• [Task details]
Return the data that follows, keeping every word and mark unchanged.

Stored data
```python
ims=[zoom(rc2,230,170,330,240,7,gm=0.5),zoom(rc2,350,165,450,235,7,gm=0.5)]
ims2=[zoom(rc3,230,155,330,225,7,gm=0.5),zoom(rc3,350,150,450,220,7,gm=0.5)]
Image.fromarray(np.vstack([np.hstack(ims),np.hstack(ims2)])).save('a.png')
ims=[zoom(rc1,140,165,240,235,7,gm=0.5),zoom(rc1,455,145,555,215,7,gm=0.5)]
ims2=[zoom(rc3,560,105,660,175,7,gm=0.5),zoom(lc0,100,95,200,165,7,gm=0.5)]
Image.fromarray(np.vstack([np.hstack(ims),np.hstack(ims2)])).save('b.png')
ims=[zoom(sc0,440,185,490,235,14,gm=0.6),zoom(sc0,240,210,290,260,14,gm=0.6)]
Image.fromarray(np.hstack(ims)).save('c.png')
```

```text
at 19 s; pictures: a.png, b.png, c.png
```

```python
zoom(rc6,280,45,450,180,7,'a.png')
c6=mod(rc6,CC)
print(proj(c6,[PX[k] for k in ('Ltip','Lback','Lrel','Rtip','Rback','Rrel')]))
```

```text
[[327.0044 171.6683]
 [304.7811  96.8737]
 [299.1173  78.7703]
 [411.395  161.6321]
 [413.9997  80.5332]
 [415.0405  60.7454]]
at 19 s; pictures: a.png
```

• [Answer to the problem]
```python
ims=[zoom(rc2,230,170,330,240,7,gm=0.5),zoom(rc2,350,165,450,235,7,gm=0.5)]
ims2=[zoom(rc3,230,155,330,225,7,gm=0.5),zoom(rc3,350,150,450,220,7,gm=0.5)]
Image.fromarray(np.vstack([np.hstack(ims),np.hstack(ims2)])).save('a.png')
ims=[zoom(rc1,140,165,240,235,7,gm=0.5),zoom(rc1,455,145,555,215,7,gm=0.5)]
ims2=[zoom(rc3,560,105,660,175,7,gm=0.5),zoom(lc0,100,95,200,165,7,gm=0.5)]
Image.fromarray(np.vstack([np.hstack(ims),np.hstack(ims2)])).save('b.png')
ims=[zoom(sc0,440,185,490,235,14,gm=0.6),zoom(sc0,240,210,290,260,14,gm=0.6)]
Image.fromarray(np.hstack(ims)).save('c.png')
```

```text
at 19 s; pictures: a.png, b.png, c.png
```

```python
zoom(rc6,280,45,450,180,7,'a.png')
c6=mod(rc6,CC)
print(proj(c6,[PX[k] for k in ('Ltip','Lback','Lrel','Rtip','Rback','Rrel')]))
```

```text
[[327.0044 171.6683]
 [304.7811  96.8737]
 [299.1173  78.7703]
 [411.395  161.6321]
 [413.9997  80.5332]
 [415.0405  60.7454]]
at 19 s; pictures: a.png
```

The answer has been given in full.